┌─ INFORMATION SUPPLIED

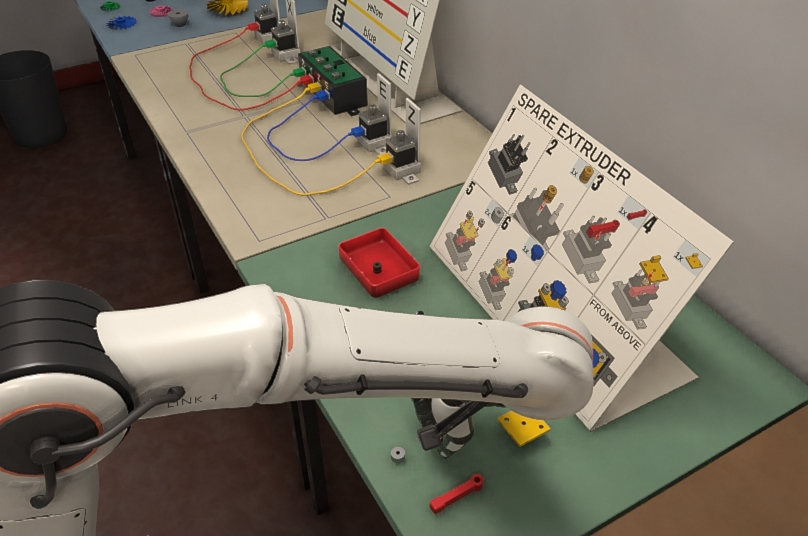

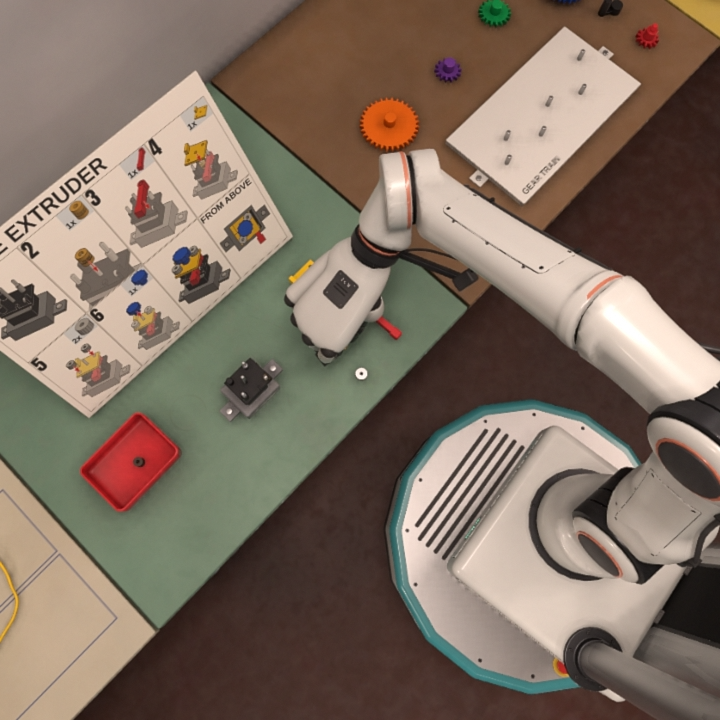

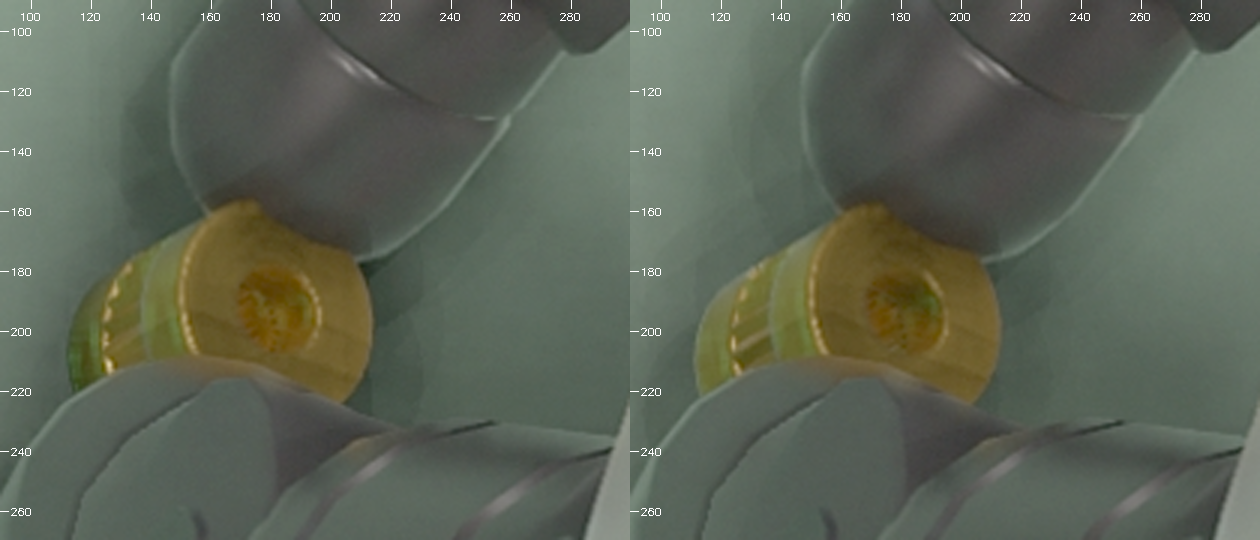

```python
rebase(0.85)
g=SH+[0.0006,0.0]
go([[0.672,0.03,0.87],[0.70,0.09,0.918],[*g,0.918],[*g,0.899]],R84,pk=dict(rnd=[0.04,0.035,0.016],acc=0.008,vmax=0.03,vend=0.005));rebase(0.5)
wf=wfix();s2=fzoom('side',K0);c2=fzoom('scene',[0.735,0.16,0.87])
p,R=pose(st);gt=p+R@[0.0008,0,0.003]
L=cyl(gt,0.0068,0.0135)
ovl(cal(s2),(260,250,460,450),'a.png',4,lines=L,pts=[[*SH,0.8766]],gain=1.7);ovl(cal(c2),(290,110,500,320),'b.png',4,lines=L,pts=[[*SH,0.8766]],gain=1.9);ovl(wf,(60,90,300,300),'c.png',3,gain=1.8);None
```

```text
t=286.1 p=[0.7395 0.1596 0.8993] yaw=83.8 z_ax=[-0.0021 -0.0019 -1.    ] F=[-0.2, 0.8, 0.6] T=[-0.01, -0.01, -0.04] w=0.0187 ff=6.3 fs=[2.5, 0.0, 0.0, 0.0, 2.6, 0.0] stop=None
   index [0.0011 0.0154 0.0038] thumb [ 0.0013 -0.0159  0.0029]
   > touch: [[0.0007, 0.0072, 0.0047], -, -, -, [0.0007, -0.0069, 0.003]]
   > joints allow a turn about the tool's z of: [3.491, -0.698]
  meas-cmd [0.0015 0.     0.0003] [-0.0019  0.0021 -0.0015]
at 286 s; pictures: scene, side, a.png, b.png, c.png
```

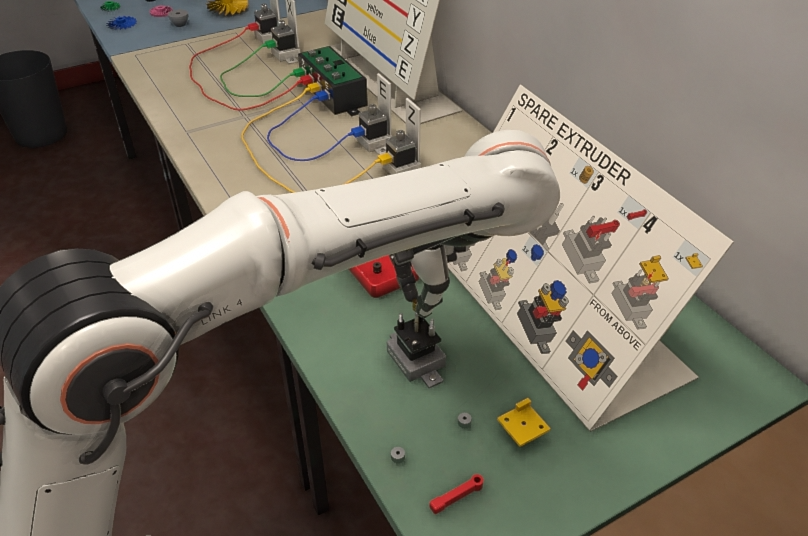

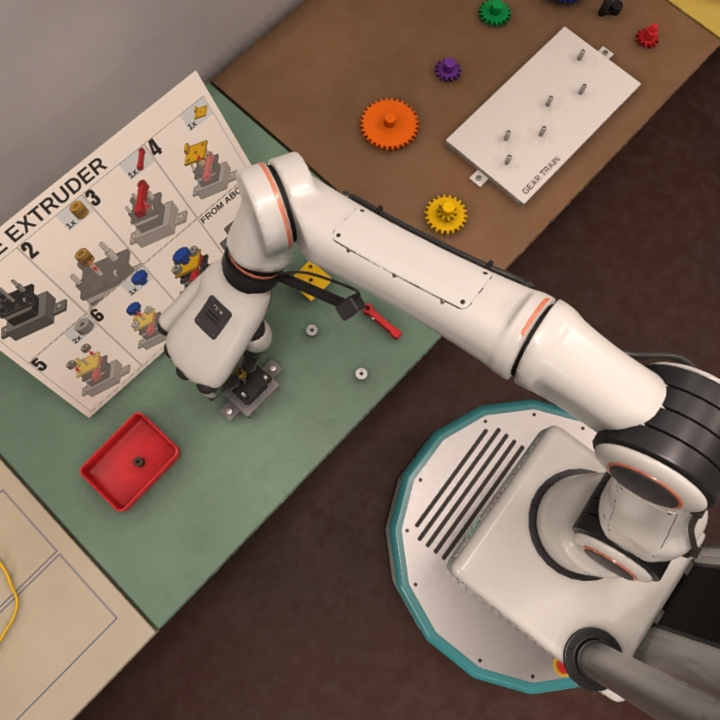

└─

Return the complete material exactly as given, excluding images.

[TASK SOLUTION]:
```python
rebase(0.85)
g=SH+[0.0006,0.0]
go([[0.672,0.03,0.87],[0.70,0.09,0.918],[*g,0.918],[*g,0.899]],R84,pk=dict(rnd=[0.04,0.035,0.016],acc=0.008,vmax=0.03,vend=0.005));rebase(0.5)
wf=wfix();s2=fzoom('side',K0);c2=fzoom('scene',[0.735,0.16,0.87])
p,R=pose(st);gt=p+R@[0.0008,0,0.003]
L=cyl(gt,0.0068,0.0135)
ovl(cal(s2),(260,250,460,450),'a.png',4,lines=L,pts=[[*SH,0.8766]],gain=1.7);ovl(cal(c2),(290,110,500,320),'b.png',4,lines=L,pts=[[*SH,0.8766]],gain=1.9);ovl(wf,(60,90,300,300),'c.png',3,gain=1.8);None
```

```text
t=286.1 p=[0.7395 0.1596 0.8993] yaw=83.8 z_ax=[-0.0021 -0.0019 -1.    ] F=[-0.2, 0.8, 0.6] T=[-0.01, -0.01, -0.04] w=0.0187 ff=6.3 fs=[2.5, 0.0, 0.0, 0.0, 2.6, 0.0] stop=None
   index [0.0011 0.0154 0.0038] thumb [ 0.0013 -0.0159  0.0029]
   > touch: [[0.0007, 0.0072, 0.0047], -, -, -, [0.0007, -0.0069, 0.003]]
   > joints allow a turn about the tool's z of: [3.491, -0.698]
  meas-cmd [0.0015 0.     0.0003] [-0.0019  0.0021 -0.0015]
at 286 s; pictures: scene, side, a.png, b.png, c.png
```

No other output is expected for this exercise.